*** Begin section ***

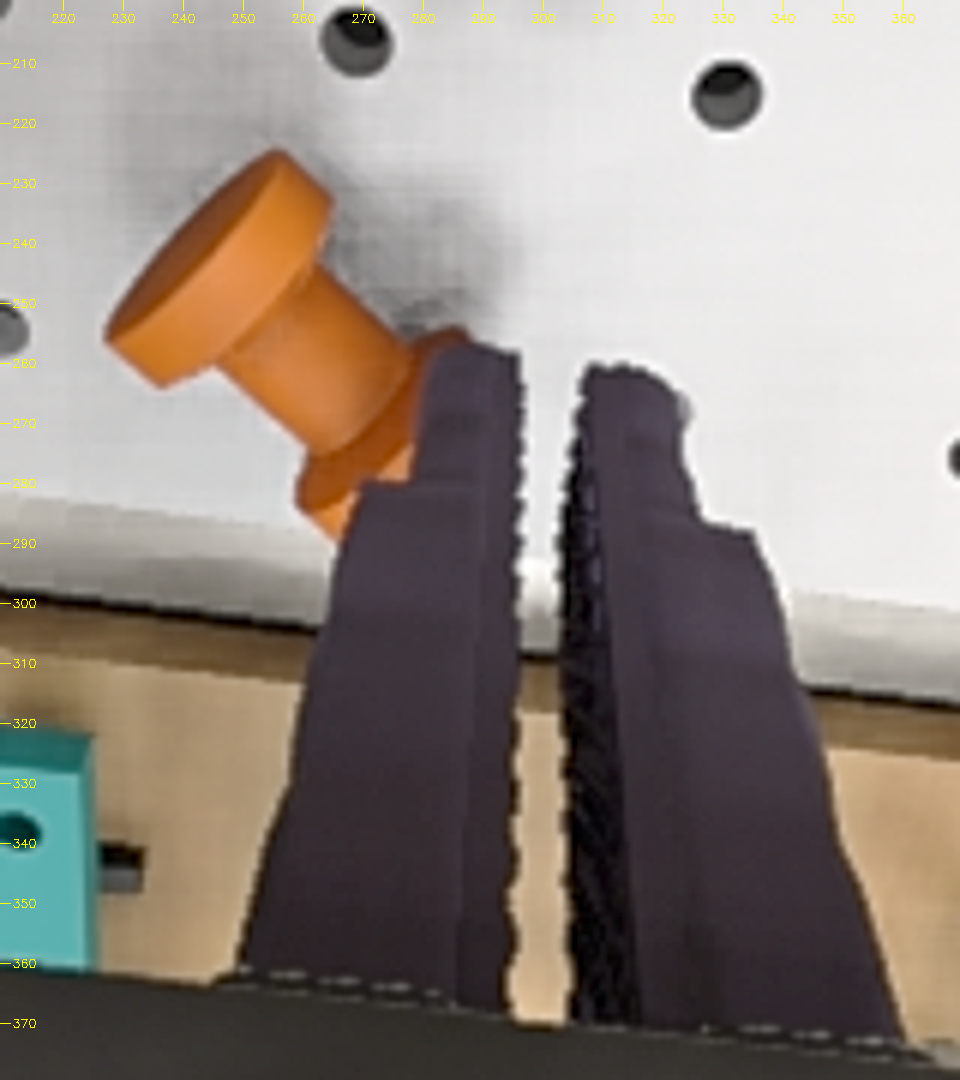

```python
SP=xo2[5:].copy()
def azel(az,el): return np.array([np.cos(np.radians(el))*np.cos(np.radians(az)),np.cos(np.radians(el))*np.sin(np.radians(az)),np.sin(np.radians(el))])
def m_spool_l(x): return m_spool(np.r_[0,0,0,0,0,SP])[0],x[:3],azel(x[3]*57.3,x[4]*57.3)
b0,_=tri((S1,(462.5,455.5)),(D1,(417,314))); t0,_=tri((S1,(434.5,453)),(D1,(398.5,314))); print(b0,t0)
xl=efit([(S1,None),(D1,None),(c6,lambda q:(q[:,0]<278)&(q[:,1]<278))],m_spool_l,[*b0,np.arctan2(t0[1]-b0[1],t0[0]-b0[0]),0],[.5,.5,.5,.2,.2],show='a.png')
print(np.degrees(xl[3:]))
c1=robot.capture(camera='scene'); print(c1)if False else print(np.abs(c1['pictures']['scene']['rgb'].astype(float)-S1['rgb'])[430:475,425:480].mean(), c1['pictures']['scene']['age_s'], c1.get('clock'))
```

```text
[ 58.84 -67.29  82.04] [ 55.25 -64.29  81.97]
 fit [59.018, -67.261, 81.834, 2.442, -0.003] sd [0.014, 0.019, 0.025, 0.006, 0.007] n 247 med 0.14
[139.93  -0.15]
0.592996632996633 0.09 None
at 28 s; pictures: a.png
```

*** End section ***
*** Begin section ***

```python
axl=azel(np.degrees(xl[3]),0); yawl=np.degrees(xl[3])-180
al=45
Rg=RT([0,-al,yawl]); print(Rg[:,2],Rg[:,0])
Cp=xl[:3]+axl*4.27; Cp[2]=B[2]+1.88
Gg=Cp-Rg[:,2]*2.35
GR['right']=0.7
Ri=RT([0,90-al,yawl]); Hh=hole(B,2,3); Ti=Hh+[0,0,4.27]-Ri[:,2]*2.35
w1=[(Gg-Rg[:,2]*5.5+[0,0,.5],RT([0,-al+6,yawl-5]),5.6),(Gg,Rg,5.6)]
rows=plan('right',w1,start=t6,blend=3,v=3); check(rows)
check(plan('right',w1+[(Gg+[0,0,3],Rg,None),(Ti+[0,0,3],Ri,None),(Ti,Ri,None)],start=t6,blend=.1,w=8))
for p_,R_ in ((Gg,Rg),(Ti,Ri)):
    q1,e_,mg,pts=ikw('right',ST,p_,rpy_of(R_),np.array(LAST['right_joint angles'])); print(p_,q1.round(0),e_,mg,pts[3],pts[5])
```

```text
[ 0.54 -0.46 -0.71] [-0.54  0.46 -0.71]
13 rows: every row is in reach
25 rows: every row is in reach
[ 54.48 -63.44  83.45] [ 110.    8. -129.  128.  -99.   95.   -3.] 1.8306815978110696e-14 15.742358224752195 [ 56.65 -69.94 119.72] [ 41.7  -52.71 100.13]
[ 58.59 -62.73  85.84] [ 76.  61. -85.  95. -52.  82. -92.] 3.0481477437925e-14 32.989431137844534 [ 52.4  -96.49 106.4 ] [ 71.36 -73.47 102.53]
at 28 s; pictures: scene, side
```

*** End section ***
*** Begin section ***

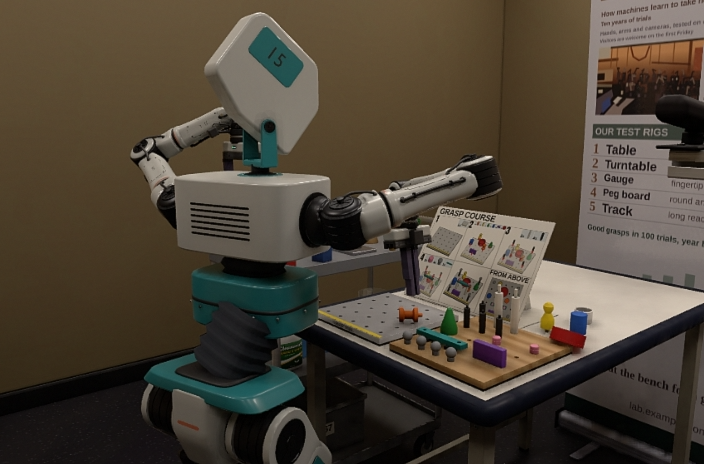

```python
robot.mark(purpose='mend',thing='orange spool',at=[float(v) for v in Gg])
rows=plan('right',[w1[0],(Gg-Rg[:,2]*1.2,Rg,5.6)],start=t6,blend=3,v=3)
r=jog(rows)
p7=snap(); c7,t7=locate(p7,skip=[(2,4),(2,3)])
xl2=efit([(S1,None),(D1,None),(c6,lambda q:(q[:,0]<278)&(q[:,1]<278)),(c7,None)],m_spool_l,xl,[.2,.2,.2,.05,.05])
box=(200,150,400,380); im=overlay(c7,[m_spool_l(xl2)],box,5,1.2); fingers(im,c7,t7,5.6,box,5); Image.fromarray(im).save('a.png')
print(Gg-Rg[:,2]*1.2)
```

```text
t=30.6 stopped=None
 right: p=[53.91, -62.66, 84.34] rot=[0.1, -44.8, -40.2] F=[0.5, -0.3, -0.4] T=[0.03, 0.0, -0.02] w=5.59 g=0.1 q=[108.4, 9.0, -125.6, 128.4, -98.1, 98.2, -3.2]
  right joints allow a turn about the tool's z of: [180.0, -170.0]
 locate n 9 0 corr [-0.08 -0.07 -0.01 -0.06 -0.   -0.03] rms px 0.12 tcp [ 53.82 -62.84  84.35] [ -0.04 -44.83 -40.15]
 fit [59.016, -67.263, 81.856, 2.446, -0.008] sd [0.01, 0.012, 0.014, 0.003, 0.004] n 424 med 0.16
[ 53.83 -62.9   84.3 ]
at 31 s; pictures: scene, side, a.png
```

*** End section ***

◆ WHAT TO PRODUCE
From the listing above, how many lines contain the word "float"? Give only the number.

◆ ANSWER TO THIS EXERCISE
2